While OpenStack is a fairly complete collection of software projects for building a platform for cloud services, there are invariably additional pieces of software that might need to be added to any given OpenStack design.

OpenStack Networking provides a wide variety of networking services for instances. There are many additional networking software packages that might be useful to manage the OpenStack components themselves. Some examples include software to provide load balancing, network redundancy protocols, and routing daemons. Some of these software packages are described in more detail in the OpenStack High Availability Guide (http://docs.openstack.org/high-availability-guide/content). For a compute-focused OpenStack cloud, the OpenStack infrastructure components will need to be highly available. If the design does not include hardware load balancing, networking software packages like HAProxy will need to be included.

The selected supplemental software solution impacts and affects the overall OpenStack cloud design. This includes software for providing clustering, logging, monitoring and alerting. Inclusion of clustering Software, such as Corosync or Pacemaker, is determined primarily by the availability design requirements. Therefore, the impact of including (or not including) these software packages is primarily determined by the availability of the cloud infrastructure and the complexity of supporting the configuration after it is deployed. The OpenStack High Availability Guide provides more details on the installation and configuration of Corosync and Pacemaker, should these packages need to be included in the design. Requirements for logging, monitoring, and alerting are determined by operational considerations. Each of these sub-categories includes a number of various options. For example, in the logging sub-category one might consider Logstash, Splunk, Log Insight, or some other log aggregation-consolidation tool. Logs should be stored in a centralized location to make it easier to perform analytics against the data. Log data analytics engines can also provide automation and issue notification by providing a mechanism to both alert and automatically attempt to remediate some of the more commonly known issues. If any of these software packages are needed, then the design must account for the additional resource consumption (CPU, RAM, storage, and network bandwidth for a log aggregation solution, for example). Some other potential design impacts include: OS-hypervisor combination: Ensure that the selected logging, monitoring, or alerting tools support the proposed OS-hypervisor combination. Network hardware: The network hardware selection needs to be supported by the logging, monitoring, and alerting software.
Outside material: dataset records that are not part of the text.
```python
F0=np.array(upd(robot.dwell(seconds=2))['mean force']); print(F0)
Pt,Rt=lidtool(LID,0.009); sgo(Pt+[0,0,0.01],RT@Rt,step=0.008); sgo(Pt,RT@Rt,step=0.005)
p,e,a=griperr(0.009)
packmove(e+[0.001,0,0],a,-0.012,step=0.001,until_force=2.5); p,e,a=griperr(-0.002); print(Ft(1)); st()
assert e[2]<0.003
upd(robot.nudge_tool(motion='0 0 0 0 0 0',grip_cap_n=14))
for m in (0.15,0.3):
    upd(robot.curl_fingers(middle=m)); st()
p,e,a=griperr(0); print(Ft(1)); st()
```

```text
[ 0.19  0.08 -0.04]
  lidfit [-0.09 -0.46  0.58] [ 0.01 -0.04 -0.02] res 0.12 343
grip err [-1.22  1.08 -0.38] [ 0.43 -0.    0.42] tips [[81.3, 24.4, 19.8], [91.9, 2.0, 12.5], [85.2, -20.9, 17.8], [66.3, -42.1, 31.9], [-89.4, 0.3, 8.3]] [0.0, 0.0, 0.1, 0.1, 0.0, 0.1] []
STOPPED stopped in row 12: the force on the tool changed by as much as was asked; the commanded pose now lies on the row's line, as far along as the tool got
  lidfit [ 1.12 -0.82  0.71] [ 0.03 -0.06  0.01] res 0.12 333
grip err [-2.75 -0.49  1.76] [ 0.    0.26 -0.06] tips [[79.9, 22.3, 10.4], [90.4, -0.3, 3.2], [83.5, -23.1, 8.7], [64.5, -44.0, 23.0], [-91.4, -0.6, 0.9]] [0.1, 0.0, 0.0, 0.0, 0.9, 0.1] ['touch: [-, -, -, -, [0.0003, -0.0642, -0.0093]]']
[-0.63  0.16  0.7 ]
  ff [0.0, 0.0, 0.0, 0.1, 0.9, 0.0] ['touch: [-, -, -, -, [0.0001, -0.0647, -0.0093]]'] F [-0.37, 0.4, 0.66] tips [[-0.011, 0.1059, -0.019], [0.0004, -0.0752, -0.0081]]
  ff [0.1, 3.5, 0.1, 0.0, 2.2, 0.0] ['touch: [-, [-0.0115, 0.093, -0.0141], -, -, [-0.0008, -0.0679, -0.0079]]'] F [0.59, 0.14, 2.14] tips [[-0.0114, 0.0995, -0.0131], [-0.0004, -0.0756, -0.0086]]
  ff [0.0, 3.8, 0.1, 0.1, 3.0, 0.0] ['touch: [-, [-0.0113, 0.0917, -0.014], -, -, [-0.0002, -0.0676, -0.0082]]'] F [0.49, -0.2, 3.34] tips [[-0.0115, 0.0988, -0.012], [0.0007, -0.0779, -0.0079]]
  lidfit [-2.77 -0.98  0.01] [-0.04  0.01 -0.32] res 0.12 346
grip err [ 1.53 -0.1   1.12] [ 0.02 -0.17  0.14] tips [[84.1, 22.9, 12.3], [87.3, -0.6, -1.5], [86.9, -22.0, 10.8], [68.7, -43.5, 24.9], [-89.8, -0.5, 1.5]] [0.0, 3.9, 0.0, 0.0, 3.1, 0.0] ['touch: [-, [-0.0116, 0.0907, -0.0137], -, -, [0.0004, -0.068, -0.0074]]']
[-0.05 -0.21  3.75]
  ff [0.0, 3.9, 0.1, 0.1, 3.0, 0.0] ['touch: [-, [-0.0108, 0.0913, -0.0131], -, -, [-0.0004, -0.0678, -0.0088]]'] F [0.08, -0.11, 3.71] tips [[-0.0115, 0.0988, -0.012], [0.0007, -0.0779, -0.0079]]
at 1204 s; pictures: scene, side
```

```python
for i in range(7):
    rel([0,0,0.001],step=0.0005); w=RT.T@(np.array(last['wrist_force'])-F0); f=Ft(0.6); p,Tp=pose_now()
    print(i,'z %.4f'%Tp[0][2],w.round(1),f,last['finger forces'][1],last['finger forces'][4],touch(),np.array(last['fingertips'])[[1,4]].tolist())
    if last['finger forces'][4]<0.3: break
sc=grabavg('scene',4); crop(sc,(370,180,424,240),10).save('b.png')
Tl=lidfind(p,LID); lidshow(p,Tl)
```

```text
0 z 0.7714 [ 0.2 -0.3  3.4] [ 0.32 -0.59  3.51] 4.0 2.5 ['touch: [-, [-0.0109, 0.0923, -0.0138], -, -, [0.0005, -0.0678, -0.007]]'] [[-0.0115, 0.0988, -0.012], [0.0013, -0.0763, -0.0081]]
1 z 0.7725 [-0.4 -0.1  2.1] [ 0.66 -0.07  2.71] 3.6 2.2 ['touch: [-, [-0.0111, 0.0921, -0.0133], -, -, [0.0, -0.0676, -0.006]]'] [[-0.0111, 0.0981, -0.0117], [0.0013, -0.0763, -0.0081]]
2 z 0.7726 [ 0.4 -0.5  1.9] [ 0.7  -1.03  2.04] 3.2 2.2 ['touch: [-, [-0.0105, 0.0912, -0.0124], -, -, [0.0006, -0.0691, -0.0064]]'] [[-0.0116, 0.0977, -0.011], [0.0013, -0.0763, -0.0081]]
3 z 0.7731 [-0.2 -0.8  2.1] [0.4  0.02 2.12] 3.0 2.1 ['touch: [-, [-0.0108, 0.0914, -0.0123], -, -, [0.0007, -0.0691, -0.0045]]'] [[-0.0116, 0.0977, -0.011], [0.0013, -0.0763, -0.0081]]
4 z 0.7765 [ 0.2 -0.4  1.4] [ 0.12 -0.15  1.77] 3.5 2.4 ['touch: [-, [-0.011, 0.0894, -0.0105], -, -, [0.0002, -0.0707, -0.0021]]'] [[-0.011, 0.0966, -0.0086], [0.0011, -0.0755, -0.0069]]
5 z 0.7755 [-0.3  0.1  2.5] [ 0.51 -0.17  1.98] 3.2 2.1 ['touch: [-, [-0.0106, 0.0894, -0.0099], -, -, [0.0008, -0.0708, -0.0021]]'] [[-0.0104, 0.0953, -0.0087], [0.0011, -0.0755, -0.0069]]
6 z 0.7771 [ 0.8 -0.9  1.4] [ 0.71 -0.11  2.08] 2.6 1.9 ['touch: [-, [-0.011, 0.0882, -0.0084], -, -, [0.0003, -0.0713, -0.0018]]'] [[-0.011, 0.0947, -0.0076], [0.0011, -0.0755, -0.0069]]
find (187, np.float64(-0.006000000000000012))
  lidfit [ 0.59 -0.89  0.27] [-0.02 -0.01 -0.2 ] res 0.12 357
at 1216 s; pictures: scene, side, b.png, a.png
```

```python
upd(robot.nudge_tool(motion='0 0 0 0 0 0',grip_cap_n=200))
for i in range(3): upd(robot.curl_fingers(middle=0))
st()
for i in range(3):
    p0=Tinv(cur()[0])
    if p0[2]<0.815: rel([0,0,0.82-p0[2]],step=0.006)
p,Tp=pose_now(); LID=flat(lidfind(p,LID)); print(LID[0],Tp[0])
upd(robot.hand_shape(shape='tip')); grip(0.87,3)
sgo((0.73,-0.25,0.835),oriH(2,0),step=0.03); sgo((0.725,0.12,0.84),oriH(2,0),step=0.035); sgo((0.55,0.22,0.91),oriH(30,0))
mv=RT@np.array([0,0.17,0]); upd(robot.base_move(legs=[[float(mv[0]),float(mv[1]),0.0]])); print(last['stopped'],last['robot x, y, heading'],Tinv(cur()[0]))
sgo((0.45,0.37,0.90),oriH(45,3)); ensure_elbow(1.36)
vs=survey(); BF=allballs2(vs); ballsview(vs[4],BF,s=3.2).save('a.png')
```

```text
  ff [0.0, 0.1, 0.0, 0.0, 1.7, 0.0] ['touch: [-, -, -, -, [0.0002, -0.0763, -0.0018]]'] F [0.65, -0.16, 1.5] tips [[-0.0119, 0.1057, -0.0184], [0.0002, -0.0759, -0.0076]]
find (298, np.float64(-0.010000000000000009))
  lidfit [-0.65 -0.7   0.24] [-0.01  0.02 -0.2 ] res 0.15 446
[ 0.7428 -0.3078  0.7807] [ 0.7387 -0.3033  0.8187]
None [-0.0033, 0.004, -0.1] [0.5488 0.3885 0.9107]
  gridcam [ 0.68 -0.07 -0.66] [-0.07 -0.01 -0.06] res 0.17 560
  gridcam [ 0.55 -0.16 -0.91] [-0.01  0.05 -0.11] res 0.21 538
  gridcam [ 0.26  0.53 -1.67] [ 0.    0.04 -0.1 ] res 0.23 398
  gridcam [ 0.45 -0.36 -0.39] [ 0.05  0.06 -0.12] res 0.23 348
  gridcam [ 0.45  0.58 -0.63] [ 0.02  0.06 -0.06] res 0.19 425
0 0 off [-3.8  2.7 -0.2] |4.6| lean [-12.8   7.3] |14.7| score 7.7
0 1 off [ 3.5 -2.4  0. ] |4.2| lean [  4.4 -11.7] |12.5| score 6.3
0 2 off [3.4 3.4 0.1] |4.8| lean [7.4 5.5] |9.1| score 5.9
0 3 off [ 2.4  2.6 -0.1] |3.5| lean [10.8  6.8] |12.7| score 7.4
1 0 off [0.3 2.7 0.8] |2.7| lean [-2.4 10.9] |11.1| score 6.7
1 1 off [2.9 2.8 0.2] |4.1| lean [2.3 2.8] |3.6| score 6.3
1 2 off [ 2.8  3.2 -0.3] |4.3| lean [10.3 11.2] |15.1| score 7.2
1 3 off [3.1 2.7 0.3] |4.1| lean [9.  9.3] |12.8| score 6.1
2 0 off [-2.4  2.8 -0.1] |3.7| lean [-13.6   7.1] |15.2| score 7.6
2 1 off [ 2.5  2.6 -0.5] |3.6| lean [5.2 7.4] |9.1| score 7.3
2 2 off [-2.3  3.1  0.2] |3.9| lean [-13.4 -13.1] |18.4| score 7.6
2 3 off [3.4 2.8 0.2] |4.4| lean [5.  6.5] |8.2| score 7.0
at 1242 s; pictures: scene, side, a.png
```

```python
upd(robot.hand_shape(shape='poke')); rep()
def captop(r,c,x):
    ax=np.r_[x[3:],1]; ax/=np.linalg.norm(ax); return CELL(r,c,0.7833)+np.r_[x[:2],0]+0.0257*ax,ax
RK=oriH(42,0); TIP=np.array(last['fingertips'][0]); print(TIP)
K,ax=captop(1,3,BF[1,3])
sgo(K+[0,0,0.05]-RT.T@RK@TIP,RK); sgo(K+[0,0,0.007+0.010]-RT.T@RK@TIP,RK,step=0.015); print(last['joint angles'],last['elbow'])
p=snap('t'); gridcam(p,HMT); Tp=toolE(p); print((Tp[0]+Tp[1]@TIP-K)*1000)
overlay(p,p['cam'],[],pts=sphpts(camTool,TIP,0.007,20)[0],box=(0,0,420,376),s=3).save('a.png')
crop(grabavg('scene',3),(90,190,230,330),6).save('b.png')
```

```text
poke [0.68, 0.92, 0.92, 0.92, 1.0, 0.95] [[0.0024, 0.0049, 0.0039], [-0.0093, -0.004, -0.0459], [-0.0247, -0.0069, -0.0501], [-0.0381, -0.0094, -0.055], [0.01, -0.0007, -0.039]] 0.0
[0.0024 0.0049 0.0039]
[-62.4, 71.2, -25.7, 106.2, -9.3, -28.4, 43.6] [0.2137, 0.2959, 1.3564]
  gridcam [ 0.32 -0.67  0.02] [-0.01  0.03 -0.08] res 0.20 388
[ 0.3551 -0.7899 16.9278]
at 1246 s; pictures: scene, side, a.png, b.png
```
A large majority of the OpenStack components require access to back-end database services to store state and configuration information. Selection of an appropriate back-end database that will satisfy the availability and fault tolerance requirements of the OpenStack services is required. OpenStack services support connecting to any database that is supported by the SQLAlchemy Python drivers, however most common database deployments make use of MySQL or some variation of it. We recommend that the database which provides back-end service within a general purpose cloud be made highly available using an available technology which can accomplish that goal. Some of the more common software solutions used include Galera, MariaDB and MySQL with multi-master replication.